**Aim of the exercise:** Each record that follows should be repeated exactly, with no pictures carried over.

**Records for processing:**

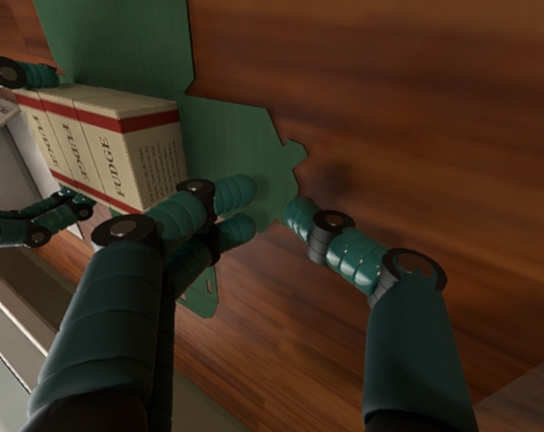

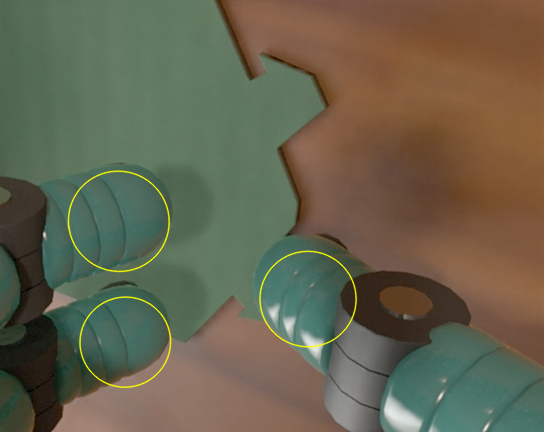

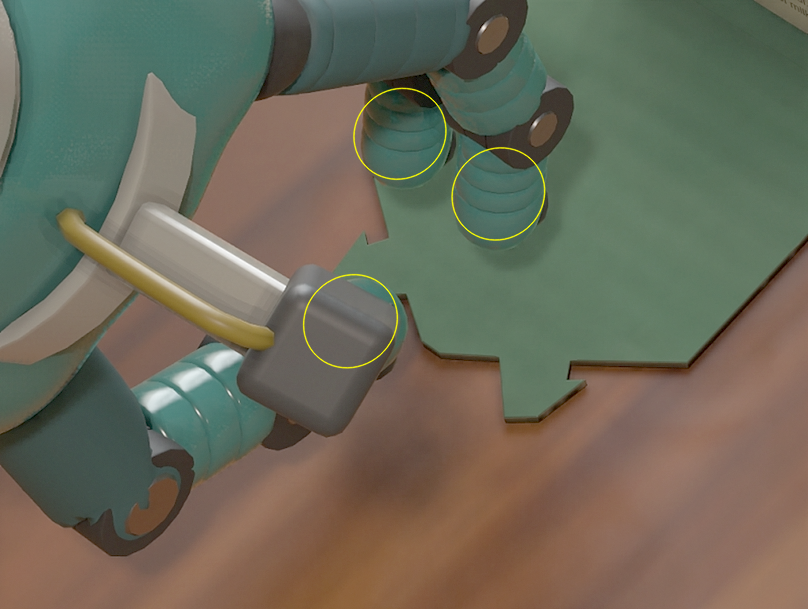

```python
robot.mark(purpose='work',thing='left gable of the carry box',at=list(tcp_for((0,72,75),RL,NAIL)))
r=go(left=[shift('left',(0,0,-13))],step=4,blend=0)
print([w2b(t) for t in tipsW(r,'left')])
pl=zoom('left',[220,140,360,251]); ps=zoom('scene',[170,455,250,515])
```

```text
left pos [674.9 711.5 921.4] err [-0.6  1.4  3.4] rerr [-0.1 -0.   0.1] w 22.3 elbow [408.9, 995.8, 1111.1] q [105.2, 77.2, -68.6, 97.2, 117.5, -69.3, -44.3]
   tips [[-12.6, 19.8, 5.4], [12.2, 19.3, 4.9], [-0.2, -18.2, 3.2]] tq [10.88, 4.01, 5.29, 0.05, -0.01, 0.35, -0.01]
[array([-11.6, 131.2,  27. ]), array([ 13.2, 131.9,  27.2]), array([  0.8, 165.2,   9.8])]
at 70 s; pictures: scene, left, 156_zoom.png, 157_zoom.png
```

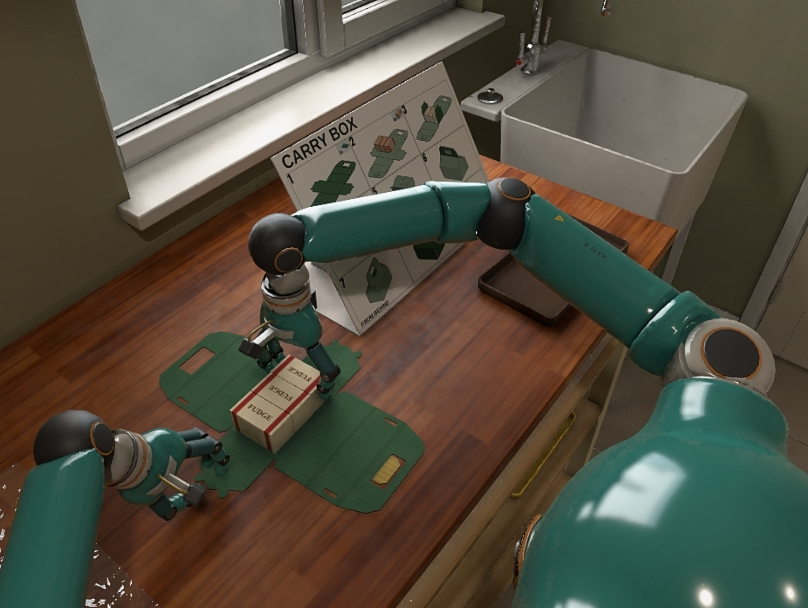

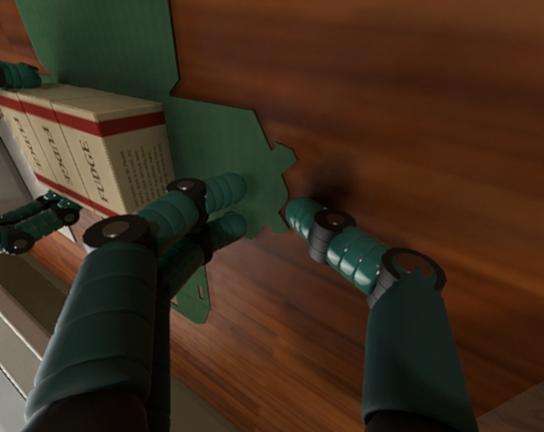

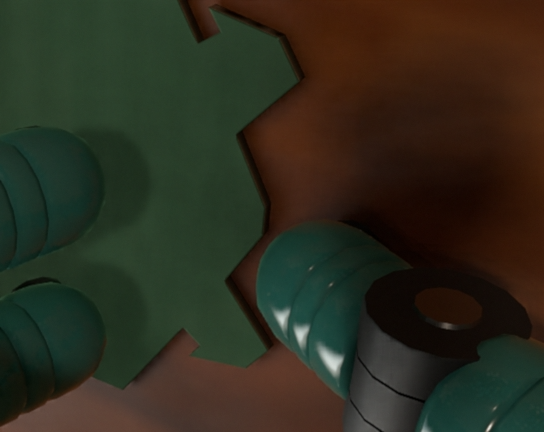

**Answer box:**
```python
robot.mark(purpose='work',thing='left gable of the carry box',at=list(tcp_for((0,72,75),RL,NAIL)))
r=go(left=[shift('left',(0,0,-13))],step=4,blend=0)
print([w2b(t) for t in tipsW(r,'left')])
pl=zoom('left',[220,140,360,251]); ps=zoom('scene',[170,455,250,515])
```

```text
left pos [674.9 711.5 921.4] err [-0.6  1.4  3.4] rerr [-0.1 -0.   0.1] w 22.3 elbow [408.9, 995.8, 1111.1] q [105.2, 77.2, -68.6, 97.2, 117.5, -69.3, -44.3]
   tips [[-12.6, 19.8, 5.4], [12.2, 19.3, 4.9], [-0.2, -18.2, 3.2]] tq [10.88, 4.01, 5.29, 0.05, -0.01, 0.35, -0.01]
[array([-11.6, 131.2,  27. ]), array([ 13.2, 131.9,  27.2]), array([  0.8, 165.2,   9.8])]
at 70 s; pictures: scene, left, 156_zoom.png, 157_zoom.png
```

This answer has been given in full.